I don't see any issues major enough to justify you waffling out of your end of a contract. They didn't give you a bonus, you didn't get paid time off when they were away, but you get paid holidays, a raise SOONER than they had originally agreed to, (although she will no longer include sick days in your contract,) you are getting full pay for doing PT work while they are gone. It sounds like you have some flexibility in your hours, and don't run into major issues when you need a sick day, although from now on sick days will be unpaid. This sounds about average for most jobs I've worked at and many jobs in other industries. The only thing I think you would be justiied in absolutely demanding is gas reimbursement for driving the kids and a car maintenance budget, if you are driving them in your own car. YOUR commute to work and back is never your employer's problem, assuming you knew where they lived when you accepted the job.

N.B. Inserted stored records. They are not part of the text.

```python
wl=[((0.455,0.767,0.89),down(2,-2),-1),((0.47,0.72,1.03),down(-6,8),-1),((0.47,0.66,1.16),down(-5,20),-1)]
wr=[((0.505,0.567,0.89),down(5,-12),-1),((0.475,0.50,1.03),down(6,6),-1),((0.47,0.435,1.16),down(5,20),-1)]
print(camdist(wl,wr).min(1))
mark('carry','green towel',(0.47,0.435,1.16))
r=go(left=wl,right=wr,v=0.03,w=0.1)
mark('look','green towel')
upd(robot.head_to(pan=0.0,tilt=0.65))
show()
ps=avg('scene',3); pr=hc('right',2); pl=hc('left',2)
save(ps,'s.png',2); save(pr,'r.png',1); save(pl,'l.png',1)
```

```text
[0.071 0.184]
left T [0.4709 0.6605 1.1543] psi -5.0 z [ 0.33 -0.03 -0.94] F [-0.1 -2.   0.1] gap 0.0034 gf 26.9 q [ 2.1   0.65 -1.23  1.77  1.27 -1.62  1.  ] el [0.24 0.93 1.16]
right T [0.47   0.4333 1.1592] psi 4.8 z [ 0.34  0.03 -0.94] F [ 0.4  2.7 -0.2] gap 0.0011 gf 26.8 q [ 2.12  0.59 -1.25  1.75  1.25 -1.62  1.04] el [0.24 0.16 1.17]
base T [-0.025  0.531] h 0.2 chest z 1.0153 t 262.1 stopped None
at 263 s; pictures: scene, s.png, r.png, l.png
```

Am I understanding correctly that your contract was just re-negotiated to include a raise and some other changes as well? I'd say you'de be fairly unreasonable to break your contract essentially because you are unhappy at no longer getting sick days paid, and if you were my employee, I'd give you a strictly neutral reference and mention that you had failed to fulfill your commitment in staying on.

cali mom said...

Seems I am in the minority here, but: Emily said, "I'm sure her job isn't docking her pay because she's on vacation."

Um, if you seriously believe that most corporate employers in the US provide 6 weeks or more of paid vacation time to their employees, you are very mistaken. Usually first year gves 5 days, 2nd year gives 10 days, 3rd year 15 days etc, up to a maximum of 4 weeks and it sounds like they have travelled much more than 4 weeks in a year already, so I wouldn't bet on your statement being correct.

OP, are you paid salary or hourly? This makes all the difference in whether YOU get paid because THEY go on vacation. I've had hourly jobs at companies that shut down for 2 weeks between Christmas and New Year and hourly employees did NOT get paid, salaried employees did. I think you should take into account what HER employer gives HER before you quit. The argumenht that because they can afford a nanny, they obviously have money to burn, is useless. For all you know, she gets 2 weeks paid vacation and they are losing income whenever they travel. I just think a lot of posts here imagine that nanny jobs are entitled to all the perkls that Fortune 500 CEO's get, and seem to think everyone BUT nannies get these perks, and it just ain't so.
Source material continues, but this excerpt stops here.